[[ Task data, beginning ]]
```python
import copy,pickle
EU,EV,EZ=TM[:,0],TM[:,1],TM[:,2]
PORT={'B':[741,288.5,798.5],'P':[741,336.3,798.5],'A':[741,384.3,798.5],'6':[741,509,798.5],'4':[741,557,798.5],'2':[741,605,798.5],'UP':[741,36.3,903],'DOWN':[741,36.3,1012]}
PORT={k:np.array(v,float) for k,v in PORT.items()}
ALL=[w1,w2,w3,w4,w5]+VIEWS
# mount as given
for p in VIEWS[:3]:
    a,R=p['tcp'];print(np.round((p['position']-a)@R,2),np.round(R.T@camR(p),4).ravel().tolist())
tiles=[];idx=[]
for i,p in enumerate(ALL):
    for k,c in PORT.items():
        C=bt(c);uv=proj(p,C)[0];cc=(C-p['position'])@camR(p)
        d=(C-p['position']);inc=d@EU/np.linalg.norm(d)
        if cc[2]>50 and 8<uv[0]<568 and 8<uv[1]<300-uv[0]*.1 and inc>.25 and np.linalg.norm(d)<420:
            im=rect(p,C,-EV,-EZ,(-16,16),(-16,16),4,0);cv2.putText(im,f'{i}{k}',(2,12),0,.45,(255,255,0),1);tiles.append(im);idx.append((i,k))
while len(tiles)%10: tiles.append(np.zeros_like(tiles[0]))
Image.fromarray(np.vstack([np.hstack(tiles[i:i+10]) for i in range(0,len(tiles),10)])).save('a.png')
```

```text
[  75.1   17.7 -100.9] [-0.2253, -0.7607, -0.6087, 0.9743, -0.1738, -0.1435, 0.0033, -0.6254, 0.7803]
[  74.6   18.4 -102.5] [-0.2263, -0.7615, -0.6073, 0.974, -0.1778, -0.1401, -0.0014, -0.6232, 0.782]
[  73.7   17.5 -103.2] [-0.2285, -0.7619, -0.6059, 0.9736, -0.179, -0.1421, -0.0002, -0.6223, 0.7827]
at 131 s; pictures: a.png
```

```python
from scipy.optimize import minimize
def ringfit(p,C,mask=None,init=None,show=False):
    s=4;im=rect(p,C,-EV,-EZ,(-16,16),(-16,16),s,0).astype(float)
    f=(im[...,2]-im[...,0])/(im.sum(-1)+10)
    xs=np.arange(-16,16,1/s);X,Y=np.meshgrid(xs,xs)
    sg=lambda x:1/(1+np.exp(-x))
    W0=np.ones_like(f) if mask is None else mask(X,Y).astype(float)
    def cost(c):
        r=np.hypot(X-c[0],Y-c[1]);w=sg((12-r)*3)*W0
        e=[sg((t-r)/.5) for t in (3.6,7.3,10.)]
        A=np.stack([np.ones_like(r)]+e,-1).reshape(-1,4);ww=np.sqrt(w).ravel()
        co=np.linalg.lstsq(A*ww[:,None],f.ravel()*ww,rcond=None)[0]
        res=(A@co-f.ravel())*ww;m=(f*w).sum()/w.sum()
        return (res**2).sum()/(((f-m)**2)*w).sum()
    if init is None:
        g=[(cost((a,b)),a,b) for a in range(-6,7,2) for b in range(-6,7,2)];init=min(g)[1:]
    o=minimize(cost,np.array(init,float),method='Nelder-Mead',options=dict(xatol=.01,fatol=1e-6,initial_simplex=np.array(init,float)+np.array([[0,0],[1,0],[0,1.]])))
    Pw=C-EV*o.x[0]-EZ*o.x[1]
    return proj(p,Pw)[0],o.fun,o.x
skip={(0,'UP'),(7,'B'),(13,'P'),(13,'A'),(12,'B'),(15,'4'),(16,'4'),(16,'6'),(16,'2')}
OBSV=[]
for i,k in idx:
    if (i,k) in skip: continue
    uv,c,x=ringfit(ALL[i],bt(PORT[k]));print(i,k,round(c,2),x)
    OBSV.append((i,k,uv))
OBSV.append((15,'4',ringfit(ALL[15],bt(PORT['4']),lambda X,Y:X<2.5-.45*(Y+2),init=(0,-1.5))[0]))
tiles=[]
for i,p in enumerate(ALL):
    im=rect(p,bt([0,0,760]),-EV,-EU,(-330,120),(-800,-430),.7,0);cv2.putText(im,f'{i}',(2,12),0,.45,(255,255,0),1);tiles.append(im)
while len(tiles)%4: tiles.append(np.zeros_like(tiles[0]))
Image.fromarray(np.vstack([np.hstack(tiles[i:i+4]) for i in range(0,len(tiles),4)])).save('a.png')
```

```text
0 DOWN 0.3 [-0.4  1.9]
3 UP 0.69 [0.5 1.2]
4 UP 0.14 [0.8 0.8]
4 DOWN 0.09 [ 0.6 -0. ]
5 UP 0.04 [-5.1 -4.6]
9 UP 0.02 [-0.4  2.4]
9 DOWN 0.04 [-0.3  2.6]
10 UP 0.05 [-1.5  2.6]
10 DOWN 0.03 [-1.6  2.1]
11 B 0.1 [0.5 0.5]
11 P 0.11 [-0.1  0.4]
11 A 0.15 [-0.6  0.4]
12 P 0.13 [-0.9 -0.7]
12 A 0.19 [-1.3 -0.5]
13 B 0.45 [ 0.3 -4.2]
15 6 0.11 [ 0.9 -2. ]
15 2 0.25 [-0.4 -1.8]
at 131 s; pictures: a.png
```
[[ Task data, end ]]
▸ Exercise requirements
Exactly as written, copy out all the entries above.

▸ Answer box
```python
import copy,pickle
EU,EV,EZ=TM[:,0],TM[:,1],TM[:,2]
PORT={'B':[741,288.5,798.5],'P':[741,336.3,798.5],'A':[741,384.3,798.5],'6':[741,509,798.5],'4':[741,557,798.5],'2':[741,605,798.5],'UP':[741,36.3,903],'DOWN':[741,36.3,1012]}
PORT={k:np.array(v,float) for k,v in PORT.items()}
ALL=[w1,w2,w3,w4,w5]+VIEWS
# mount as given
for p in VIEWS[:3]:
    a,R=p['tcp'];print(np.round((p['position']-a)@R,2),np.round(R.T@camR(p),4).ravel().tolist())
tiles=[];idx=[]
for i,p in enumerate(ALL):
    for k,c in PORT.items():
        C=bt(c);uv=proj(p,C)[0];cc=(C-p['position'])@camR(p)
        d=(C-p['position']);inc=d@EU/np.linalg.norm(d)
        if cc[2]>50 and 8<uv[0]<568 and 8<uv[1]<300-uv[0]*.1 and inc>.25 and np.linalg.norm(d)<420:
            im=rect(p,C,-EV,-EZ,(-16,16),(-16,16),4,0);cv2.putText(im,f'{i}{k}',(2,12),0,.45,(255,255,0),1);tiles.append(im);idx.append((i,k))
while len(tiles)%10: tiles.append(np.zeros_like(tiles[0]))
Image.fromarray(np.vstack([np.hstack(tiles[i:i+10]) for i in range(0,len(tiles),10)])).save('a.png')
```

```text
[  75.1   17.7 -100.9] [-0.2253, -0.7607, -0.6087, 0.9743, -0.1738, -0.1435, 0.0033, -0.6254, 0.7803]
[  74.6   18.4 -102.5] [-0.2263, -0.7615, -0.6073, 0.974, -0.1778, -0.1401, -0.0014, -0.6232, 0.782]
[  73.7   17.5 -103.2] [-0.2285, -0.7619, -0.6059, 0.9736, -0.179, -0.1421, -0.0002, -0.6223, 0.7827]
at 131 s; pictures: a.png
```

```python
from scipy.optimize import minimize
def ringfit(p,C,mask=None,init=None,show=False):
    s=4;im=rect(p,C,-EV,-EZ,(-16,16),(-16,16),s,0).astype(float)
    f=(im[...,2]-im[...,0])/(im.sum(-1)+10)
    xs=np.arange(-16,16,1/s);X,Y=np.meshgrid(xs,xs)
    sg=lambda x:1/(1+np.exp(-x))
    W0=np.ones_like(f) if mask is None else mask(X,Y).astype(float)
    def cost(c):
        r=np.hypot(X-c[0],Y-c[1]);w=sg((12-r)*3)*W0
        e=[sg((t-r)/.5) for t in (3.6,7.3,10.)]
        A=np.stack([np.ones_like(r)]+e,-1).reshape(-1,4);ww=np.sqrt(w).ravel()
        co=np.linalg.lstsq(A*ww[:,None],f.ravel()*ww,rcond=None)[0]
        res=(A@co-f.ravel())*ww;m=(f*w).sum()/w.sum()
        return (res**2).sum()/(((f-m)**2)*w).sum()
    if init is None:
        g=[(cost((a,b)),a,b) for a in range(-6,7,2) for b in range(-6,7,2)];init=min(g)[1:]
    o=minimize(cost,np.array(init,float),method='Nelder-Mead',options=dict(xatol=.01,fatol=1e-6,initial_simplex=np.array(init,float)+np.array([[0,0],[1,0],[0,1.]])))
    Pw=C-EV*o.x[0]-EZ*o.x[1]
    return proj(p,Pw)[0],o.fun,o.x
skip={(0,'UP'),(7,'B'),(13,'P'),(13,'A'),(12,'B'),(15,'4'),(16,'4'),(16,'6'),(16,'2')}
OBSV=[]
for i,k in idx:
    if (i,k) in skip: continue
    uv,c,x=ringfit(ALL[i],bt(PORT[k]));print(i,k,round(c,2),x)
    OBSV.append((i,k,uv))
OBSV.append((15,'4',ringfit(ALL[15],bt(PORT['4']),lambda X,Y:X<2.5-.45*(Y+2),init=(0,-1.5))[0]))
tiles=[]
for i,p in enumerate(ALL):
    im=rect(p,bt([0,0,760]),-EV,-EU,(-330,120),(-800,-430),.7,0);cv2.putText(im,f'{i}',(2,12),0,.45,(255,255,0),1);tiles.append(im)
while len(tiles)%4: tiles.append(np.zeros_like(tiles[0]))
Image.fromarray(np.vstack([np.hstack(tiles[i:i+4]) for i in range(0,len(tiles),4)])).save('a.png')
```

```text
0 DOWN 0.3 [-0.4  1.9]
3 UP 0.69 [0.5 1.2]
4 UP 0.14 [0.8 0.8]
4 DOWN 0.09 [ 0.6 -0. ]
5 UP 0.04 [-5.1 -4.6]
9 UP 0.02 [-0.4  2.4]
9 DOWN 0.04 [-0.3  2.6]
10 UP 0.05 [-1.5  2.6]
10 DOWN 0.03 [-1.6  2.1]
11 B 0.1 [0.5 0.5]
11 P 0.11 [-0.1  0.4]
11 A 0.15 [-0.6  0.4]
12 P 0.13 [-0.9 -0.7]
12 A 0.19 [-1.3 -0.5]
13 B 0.45 [ 0.3 -4.2]
15 6 0.11 [ 0.9 -2. ]
15 2 0.25 [-0.4 -1.8]
at 131 s; pictures: a.png
```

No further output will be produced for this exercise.